If we can keep our train on the tracks with home schooling, I think Zach can be insulated from most of this disturbing, yet normal and encouraged, psycho playground party.

As someone who was formally going into teaching, I am not disparaging public school. It works great for most kids, but not all. The 2 ½ years we spent in public school did not work. Now we are trying this.

Thursday, June 22, 2017

Gushing Blood for Ron Cobb

I'm nuts for Alien.

Not Aliens.
Not Alien 3.
Not Alien Resurrection.
Not Alien vs. Predator.
Not Prometheus.
Not Alien Covenant.

Just Alien. Copyright 1979, Twentieth Century Fox.

It's my favorite film, and one I consider a paragon of mainstream blockbuster films over the decades. It continues to have wide appeal, particularly the artwork and design aspects. I would have awarded Giger multiple Oscars for his work on this film alone, had I not seen concept art by futurist, Ron Cobb.

Director Ridley Scott, with writers Dan O'Bannon and Ron Shusett, collaborated with Cobb's vision of what the interior of the spacecraft Nostromo should look like. It was terrifying. It was beautiful. It looked like what a leftover well-used piece of equipment in the dystopian future should look like. It looked like an old city bus.

A new form of entertainment out now, the video game movie, has brought Ron Cobb's future back. Okay, yes, I'm late to the punch, as Alien Isolation has been out for several years now. When I saw previews of this game, it was Ron Cobb in a blender. It was breathtaking.

A few years later, I secured a copy of Isolation, and played through the first few levels. I had to get Zachary out the room to do this, so I was mainly playing at night for a few days. Finally, I had to stop. This game is way too scary. I didn't want to have a heart attack.

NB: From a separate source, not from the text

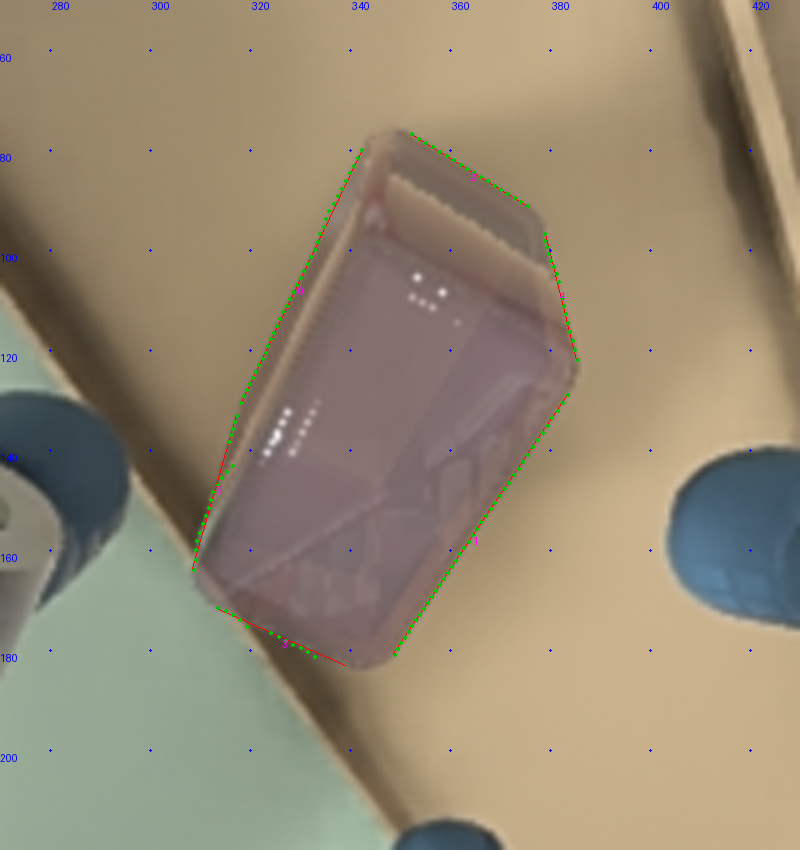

It's rather impossible to play, too, especially for an infrequent gamer like me. I just don't have the time to hide from the alien 1,000 times and die 999 times over a period of months.

Still, Alien Isolation is just gorgeous. It's no wonder that it took 3 years to develop. The androids have that very disturbing THX 1138 quality, that gives you no glimmer of their intent for human preservation. I would have loved to see an actual Alien franchise film with these Seegson defective androids.

The designers also made a Nostromo mission you can add on, so you can play as in the original 1979 film. They even brought in the original actors for voice, and just in time, too. (Rest in peace John Hurt.)

I experienced the rest of the game as a movie though video walkthroughs. It's all my heart could take.

Let me just say Ripley is up shit creek without a paddle more than 600 times over than any Ripley in any previous film to date or will be in any future film, absolutely to the point of total implausible survival.

Future humans just don't burst into flames in the presence of gamma rays like they used to.
She falls, a lot. Gets hit by trains, ejected into space at least 3 times, exposed to radiation, strangled, shot, and a host of other fatal events. But don't worry, Ripley, you have a circuit card and a wall phone.

I would actually love to play this game all the through with it only being mildly fatal, like Portal. But since this will be the last game I play for a while, at least the storyline can be put to rest. Plus, if I see one more Ron Cobb bulkhead, I'm going to puke rainbows.